Pharmacological Activation of GPR68 Attenuates Ferroptosis in Spinal Cord Ischemia/Reperfusion Injury Through PI3K/Akt-Mediated Nrf2 Antioxidant Pathway

Spinal cord ischemia-reperfusion injury (SCIRI) is a devastating condition with limited therapeutic options. This study unveils a novel role of G protein-coupled receptor 68 (GPR68), a pH-sensing G protein-coupled receptor (GPCR), in mitigating ferroptosis-a lipid peroxidation-driven cell death-through the Phosphoinositide 3-Kinase/ Protein Kinase B/ Nuclear Factor Erythroid 2-Related Factor 2 (PI3K/Akt/Nrf2) antioxidant axis. Using in vitro (Oxygen-Glucose Deprivation/Reperfusion (OGD/R)-treated Pheochromocytoma Cell Line 12 (PC12) cells ) and in vivo (rat spinal cord ischemia-reperfusion (I/R) ) models, we demonstrate that GPR68 downregulation exacerbates Ferroptosis, evidenced by elevated Acyl-CoA Synthetase Long-Chain Family Member 4 (ACSL4), Malondialdehyde (MDA), and Oxidized Glutathione/ Total Glutathione (GSSG/T-GSH) levels, alongside reduced Solute Carrier Family 7 Member 11 (SLC7A11) and Glutathione Peroxidase 4 (GPX4). Pharmacological activation of GPR68 with MS48107 or the clinically approved benzodiazepine Lorazepam robustly reversed Ferroptosis by enhancing Akt phosphorylation and Nrf2 nuclear translocation.

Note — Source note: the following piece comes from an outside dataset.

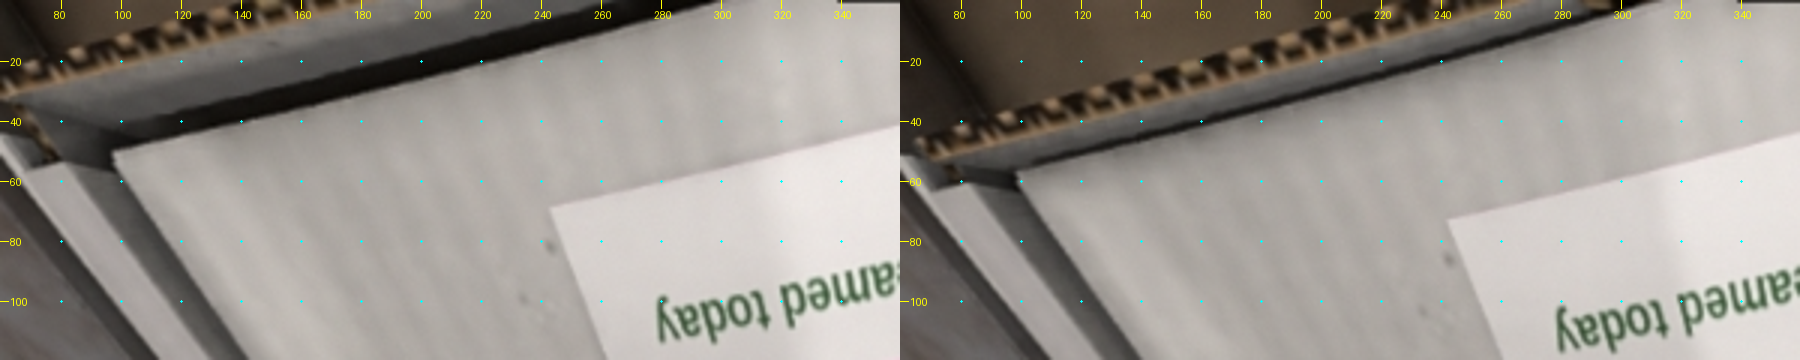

Mechanistically, GPR68 siRNA or PI3K/Akt inhibition abolished these protective effects. Crucially, Lorazepam rescued neuronal viability and suppressed Ferroptosis in spinal I/R rats, effects fully negated by the GPR68 antagonist Ogremorphin (OGM). Our findings establish GPR68 as a key Ferroptosis regulator and propose repurposing Lorazepam as a therapeutic strategy for SCIRI.

Ferroptosis; GPR68; Ischemia-reperfusion; PI3K/Akt-Nrf2 axis; Spinal cord injury.